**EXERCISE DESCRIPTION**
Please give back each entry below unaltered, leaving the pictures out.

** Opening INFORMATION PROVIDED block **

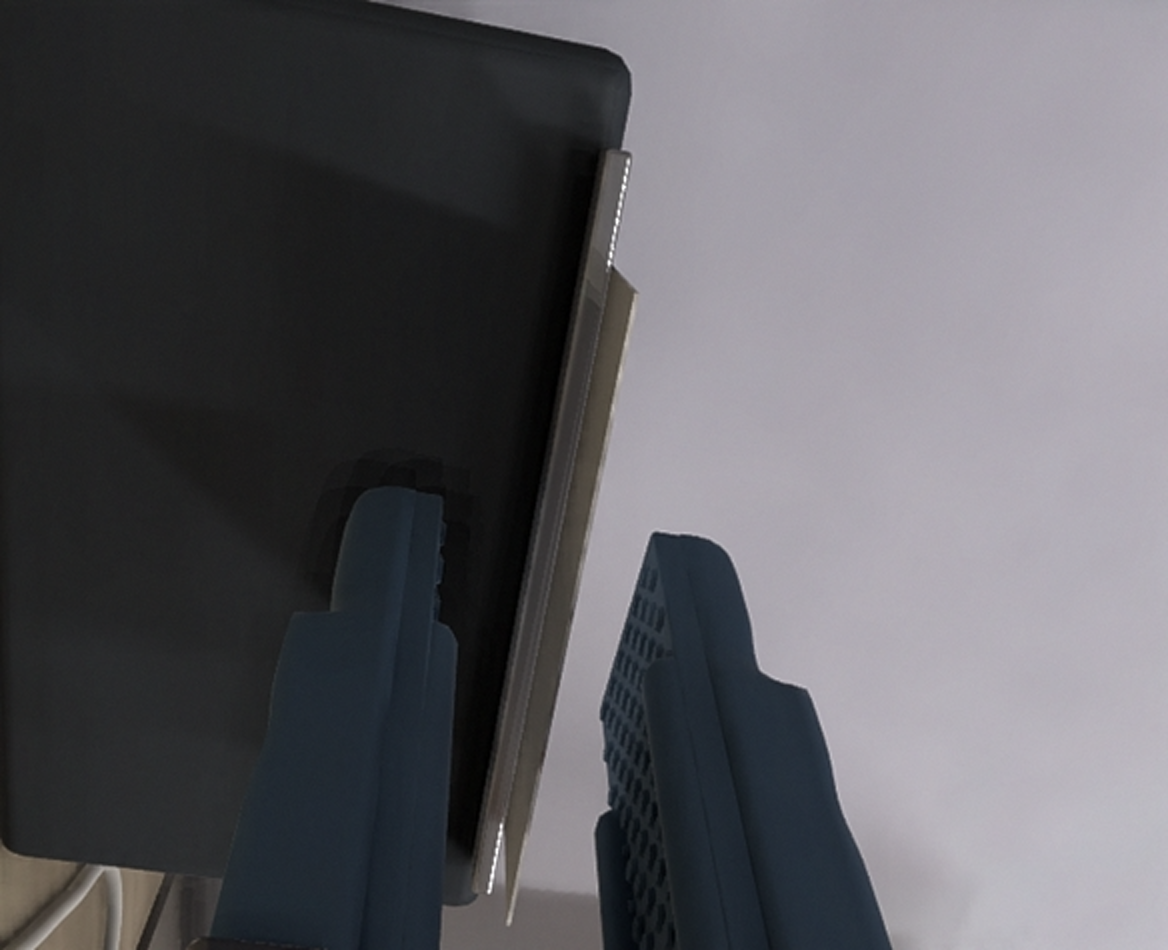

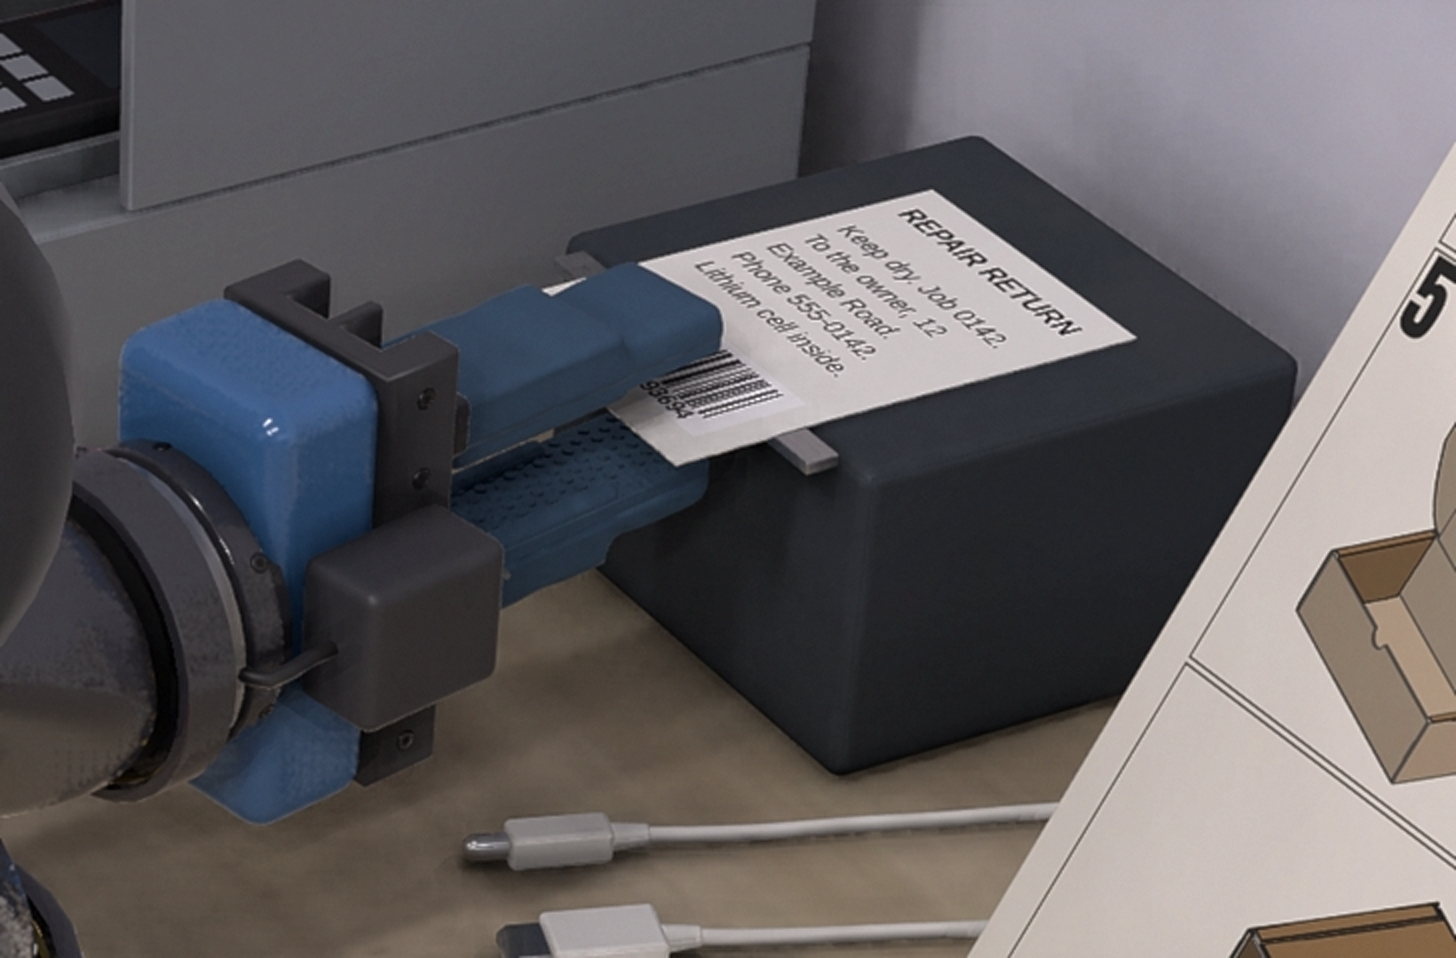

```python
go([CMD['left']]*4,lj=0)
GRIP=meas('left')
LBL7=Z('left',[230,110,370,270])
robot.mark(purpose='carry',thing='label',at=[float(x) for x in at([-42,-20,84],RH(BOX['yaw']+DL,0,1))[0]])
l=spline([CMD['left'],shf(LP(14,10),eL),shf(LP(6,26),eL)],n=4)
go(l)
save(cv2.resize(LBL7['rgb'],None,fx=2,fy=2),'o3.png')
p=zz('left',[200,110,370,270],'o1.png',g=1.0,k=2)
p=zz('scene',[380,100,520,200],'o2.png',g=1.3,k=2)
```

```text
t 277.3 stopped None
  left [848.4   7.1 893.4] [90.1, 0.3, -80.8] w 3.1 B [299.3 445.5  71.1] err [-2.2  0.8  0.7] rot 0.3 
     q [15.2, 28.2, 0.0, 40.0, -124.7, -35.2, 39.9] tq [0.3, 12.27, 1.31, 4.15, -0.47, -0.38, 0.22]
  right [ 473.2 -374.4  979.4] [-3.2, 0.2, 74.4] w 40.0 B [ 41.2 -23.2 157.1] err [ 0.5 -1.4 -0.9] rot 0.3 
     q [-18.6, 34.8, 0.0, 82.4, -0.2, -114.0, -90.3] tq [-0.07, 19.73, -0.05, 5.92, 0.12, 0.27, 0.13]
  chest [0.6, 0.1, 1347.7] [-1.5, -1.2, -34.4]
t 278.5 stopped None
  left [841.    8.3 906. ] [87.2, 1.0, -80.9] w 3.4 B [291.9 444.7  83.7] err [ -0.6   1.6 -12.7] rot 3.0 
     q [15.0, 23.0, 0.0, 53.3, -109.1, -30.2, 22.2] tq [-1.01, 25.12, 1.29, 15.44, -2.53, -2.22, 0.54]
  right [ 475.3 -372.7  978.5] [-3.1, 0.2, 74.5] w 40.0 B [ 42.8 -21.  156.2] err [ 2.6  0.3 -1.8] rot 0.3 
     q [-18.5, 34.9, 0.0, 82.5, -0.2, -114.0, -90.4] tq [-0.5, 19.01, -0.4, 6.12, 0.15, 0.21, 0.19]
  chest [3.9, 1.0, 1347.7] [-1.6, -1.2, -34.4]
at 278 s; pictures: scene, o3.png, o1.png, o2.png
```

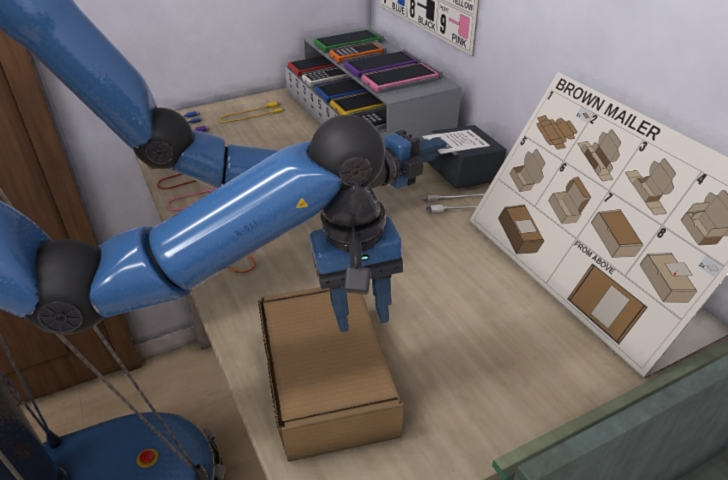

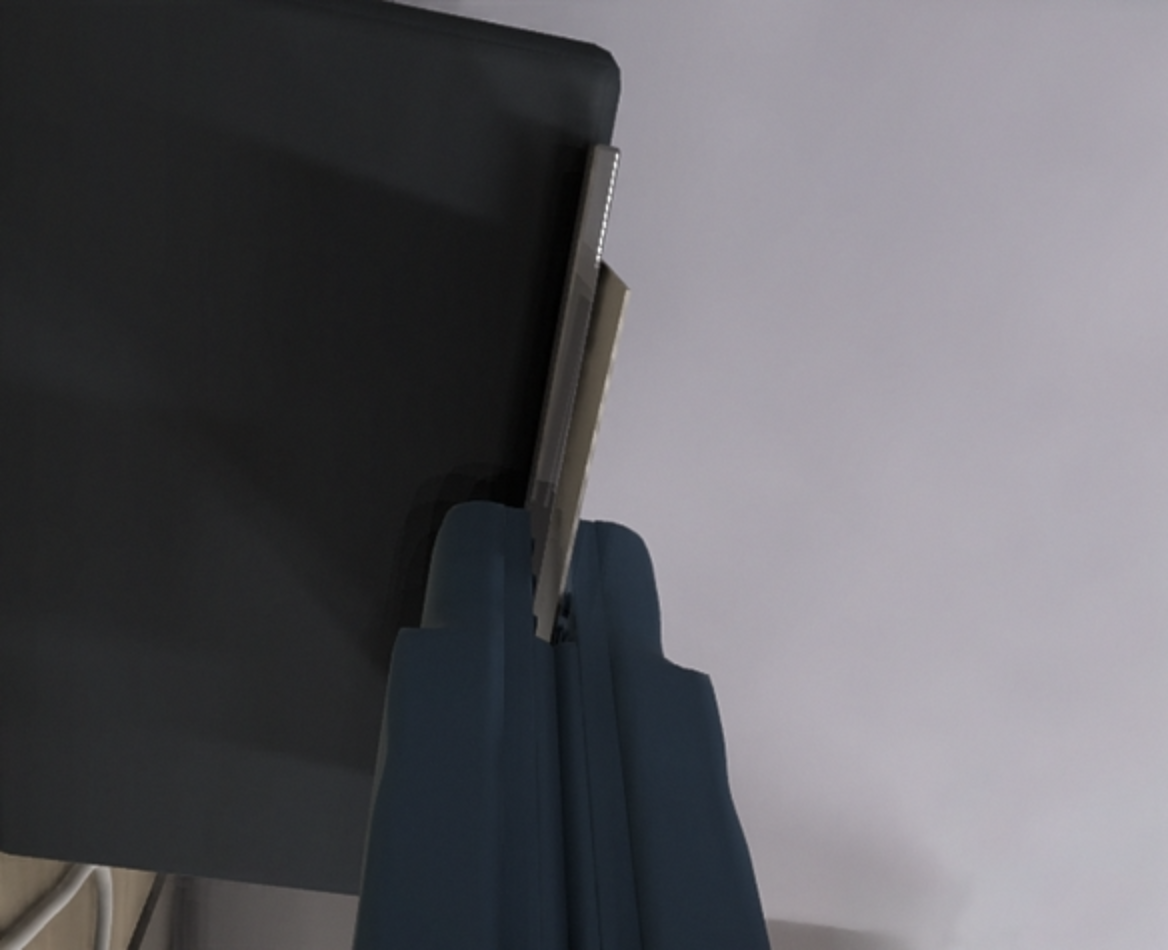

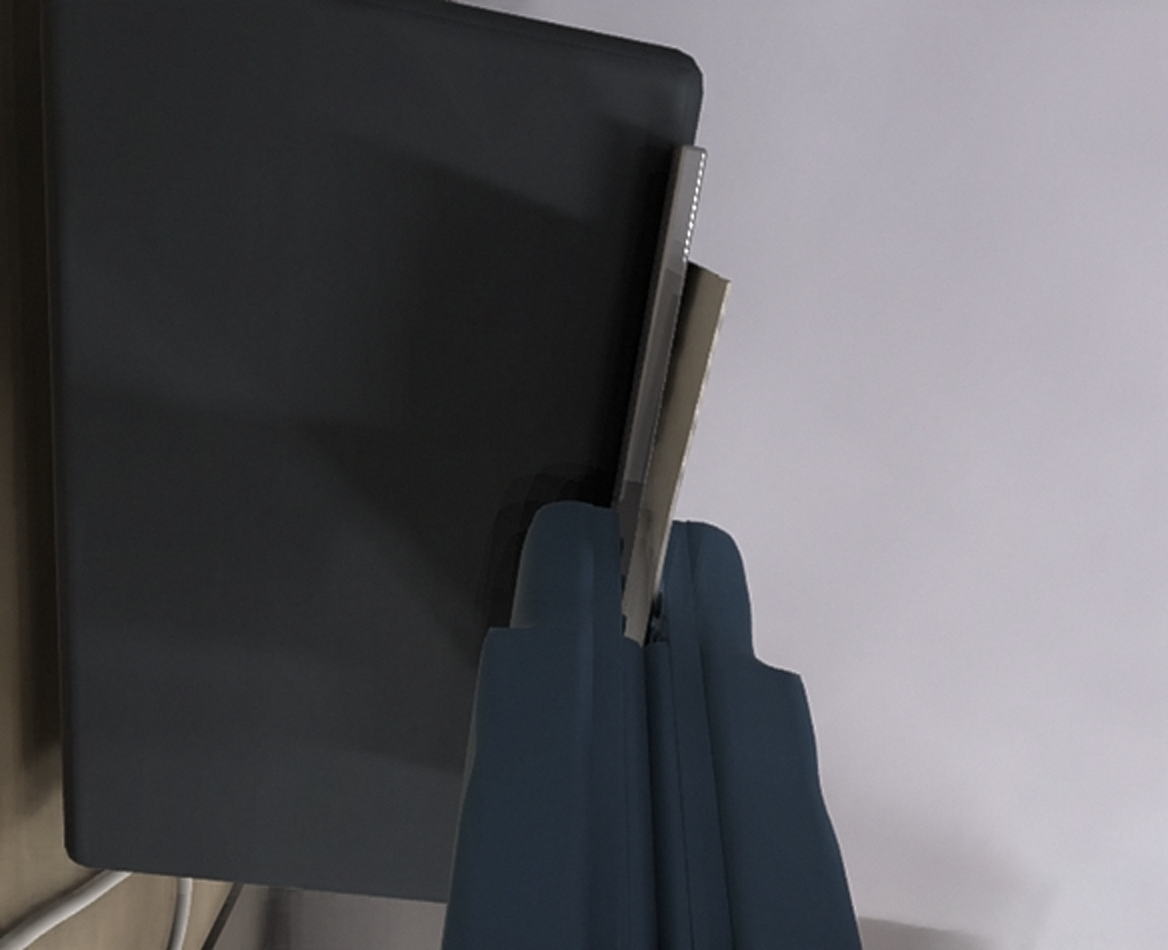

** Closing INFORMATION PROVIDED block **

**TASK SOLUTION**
```python
go([CMD['left']]*4,lj=0)
GRIP=meas('left')
LBL7=Z('left',[230,110,370,270])
robot.mark(purpose='carry',thing='label',at=[float(x) for x in at([-42,-20,84],RH(BOX['yaw']+DL,0,1))[0]])
l=spline([CMD['left'],shf(LP(14,10),eL),shf(LP(6,26),eL)],n=4)
go(l)
save(cv2.resize(LBL7['rgb'],None,fx=2,fy=2),'o3.png')
p=zz('left',[200,110,370,270],'o1.png',g=1.0,k=2)
p=zz('scene',[380,100,520,200],'o2.png',g=1.3,k=2)
```

```text
t 277.3 stopped None
  left [848.4   7.1 893.4] [90.1, 0.3, -80.8] w 3.1 B [299.3 445.5  71.1] err [-2.2  0.8  0.7] rot 0.3 
     q [15.2, 28.2, 0.0, 40.0, -124.7, -35.2, 39.9] tq [0.3, 12.27, 1.31, 4.15, -0.47, -0.38, 0.22]
  right [ 473.2 -374.4  979.4] [-3.2, 0.2, 74.4] w 40.0 B [ 41.2 -23.2 157.1] err [ 0.5 -1.4 -0.9] rot 0.3 
     q [-18.6, 34.8, 0.0, 82.4, -0.2, -114.0, -90.3] tq [-0.07, 19.73, -0.05, 5.92, 0.12, 0.27, 0.13]
  chest [0.6, 0.1, 1347.7] [-1.5, -1.2, -34.4]
t 278.5 stopped None
  left [841.    8.3 906. ] [87.2, 1.0, -80.9] w 3.4 B [291.9 444.7  83.7] err [ -0.6   1.6 -12.7] rot 3.0 
     q [15.0, 23.0, 0.0, 53.3, -109.1, -30.2, 22.2] tq [-1.01, 25.12, 1.29, 15.44, -2.53, -2.22, 0.54]
  right [ 475.3 -372.7  978.5] [-3.1, 0.2, 74.5] w 40.0 B [ 42.8 -21.  156.2] err [ 2.6  0.3 -1.8] rot 0.3 
     q [-18.5, 34.9, 0.0, 82.5, -0.2, -114.0, -90.4] tq [-0.5, 19.01, -0.4, 6.12, 0.15, 0.21, 0.19]
  chest [3.9, 1.0, 1347.7] [-1.6, -1.2, -34.4]
at 278 s; pictures: scene, o3.png, o1.png, o2.png
```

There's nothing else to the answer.